The British junior open has helped produce and signpost some of the best players in the world. Many juniors dream of winning this title and focus all their efforts to become good enough to lift the trophy and join the famous names engraved into the silver. If you are at this event you are serious; serious about facing the best in the world and serious about your squash. You literally won’t make the cut unless your ranking and results stack up. There is an intensity at this event like no other with whole nations bringing their best players and coaches in search of progress deeper into the draws and hopefully titles. I love it. From a coaching perspective it is so valuable not only as inspiration but particularly to ask big questions like: What is it about the best juniors which sperate them from the others? What kind of coaching is evident? What is the team culture? What is national culture? How do they respond when it gets absolutely brutal with pressure levels often not experienced on home soil?
I returned to Bristol with three main takeaways.
Players with a purposeful attitude go and make it happen, they hunt the ball. Hunting the ball, looking for clues where it will go next and what can be done to cause problems is the trait of a great player. These players read the game faster, apply more pressure, make better decisions and make it happen.
Those that don’t hunt the ball read the game later, play more passively and rarely make smart decisions. Hunting the ball requires quick, fast reflexes and a high racket skill level as the rally moves faster and is more intense. But these skills are only possible with the mindset to deliver them. Hunting is an all-in mentality, no fluff, no doubts, go do it. Being all in mentally and physically is a decision, a commitment which is part of a strong vision to be the best you can be. So, in essence hunting the ball is primarily an attitude to the current game and future game of the player. Why do many young players not do this? Because it’s scary, technically difficult and very hard work but the best don’t care and prefer this level of challenge as they can see where it will take them.
The USA did very well at this event, better than last year. From the first matches it was clear they were over to do business. I noticed their players and coaches more than any others partly because of the collective noise and energy they brought to the courts and also their team kit. All coaches and players were branded with the USA logo and at times when there were 20 or more of them around a court so it’s not surprising the players did well. I listened to a great TED talk recently on the subject of confidence and the lady speaker identified 3 main elements necessary to bring confidence. Permission, Community and creativity. The community part provides the support and security that says, ‘its ok we have your back, we are here for you’. This is part of a great team culture.
Community is everything which is part of a players ‘squash world’: Parents, coaches, teammates, club members and friends. If this community is healthy, positive, supportive, fun, challenging and progressive then it provides juniors with a safe and secure environment in which to grow.

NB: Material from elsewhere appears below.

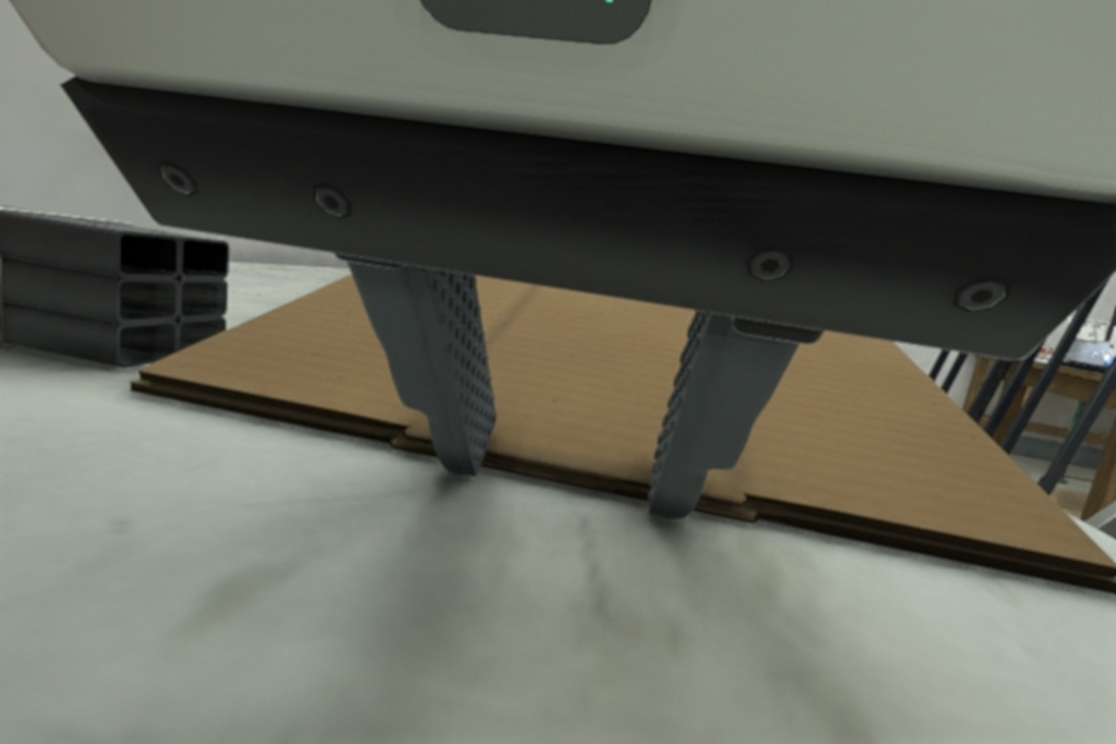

It also provides an opportunity to develop the character of the individual in order to survive the pressure and challenge in matches. This is something we work very hard on at elitesquash. The squash court can be a lonely and scary place even with the busyness behind the courts at an event like the BJO. Being part of something bigger than the court and opponent on match day is vital to the success of the individual.

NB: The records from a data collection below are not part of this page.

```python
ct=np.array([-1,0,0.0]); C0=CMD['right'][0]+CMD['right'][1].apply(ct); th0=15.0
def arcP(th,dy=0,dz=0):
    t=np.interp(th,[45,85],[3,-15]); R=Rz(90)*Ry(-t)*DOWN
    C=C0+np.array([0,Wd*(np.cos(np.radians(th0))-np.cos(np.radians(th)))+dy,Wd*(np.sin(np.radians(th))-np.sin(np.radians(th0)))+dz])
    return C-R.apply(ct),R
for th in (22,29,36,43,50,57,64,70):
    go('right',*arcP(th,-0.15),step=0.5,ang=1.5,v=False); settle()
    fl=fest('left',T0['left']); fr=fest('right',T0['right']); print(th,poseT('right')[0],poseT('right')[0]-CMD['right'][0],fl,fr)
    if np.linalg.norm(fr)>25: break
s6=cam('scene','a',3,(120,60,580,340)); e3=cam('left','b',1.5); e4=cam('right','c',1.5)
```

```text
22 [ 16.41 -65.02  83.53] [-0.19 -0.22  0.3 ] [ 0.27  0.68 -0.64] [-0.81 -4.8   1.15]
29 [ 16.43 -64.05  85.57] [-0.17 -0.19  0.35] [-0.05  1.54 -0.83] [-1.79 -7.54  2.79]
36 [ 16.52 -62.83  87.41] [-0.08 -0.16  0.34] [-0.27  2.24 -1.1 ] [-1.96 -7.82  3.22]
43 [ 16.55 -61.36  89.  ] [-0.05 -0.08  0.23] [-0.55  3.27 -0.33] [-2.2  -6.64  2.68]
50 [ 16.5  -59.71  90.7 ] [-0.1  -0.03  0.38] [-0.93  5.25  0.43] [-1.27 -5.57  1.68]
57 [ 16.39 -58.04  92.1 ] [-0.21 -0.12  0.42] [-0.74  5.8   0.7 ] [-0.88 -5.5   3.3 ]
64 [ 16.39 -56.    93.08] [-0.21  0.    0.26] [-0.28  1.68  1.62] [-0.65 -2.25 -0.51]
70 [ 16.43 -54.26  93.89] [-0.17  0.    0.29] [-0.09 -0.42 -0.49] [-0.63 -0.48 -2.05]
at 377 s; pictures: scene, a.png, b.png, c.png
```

There is no escaping the fact that without a sound base, creativity and talent only go so far. This applies at all levels but in the juniors can make or break an opportunity. Splitting foundations into technical, tactical, mental and physical make it easy to strip back to the essentials in each category. If one or more of these areas is noticeably week it can and will be exposed, especially at BJO level. Federations and coaches will have different descriptions of what each of these categories need to include but always they need to be sound as possible to hold together at the highest level. I watched numerous matches where one area showed clear weakness and was subsequently exposed by a superior opponent.

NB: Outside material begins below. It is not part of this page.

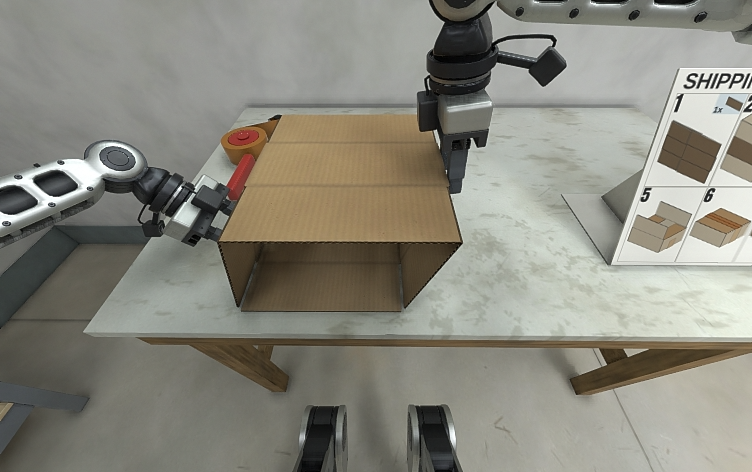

Everyone has their own personality and style on the court, and it is essential that they are able to express that on the court. This could include certain shots which they enjoy and are best at or a certain game style, for example low and fast or high and soft. These strengths and styles sit on top of the base and when the base is solid they are easier to execute. A common habit is that a strength in a players game becomes a default to coping with pressure, the player attempts to solve problems with the thing which they no and trust best when a better solution is to draw on all the foundations together which is far more robust and reliable. An example of this is the player who uses racket skill to compensate for lack of physical ability or the player who uses physical ability to compensate for lack of racket skill. The best players are sound in all the foundations to a high level. On top of that they have their super strengths which differentiate them from the others and provide something extra special on top of the base.
Thank you to everyone who organised and ran this fantastic event and cant wait for next year. In the meantime, its back to review and improve our programs with the lessons learned above.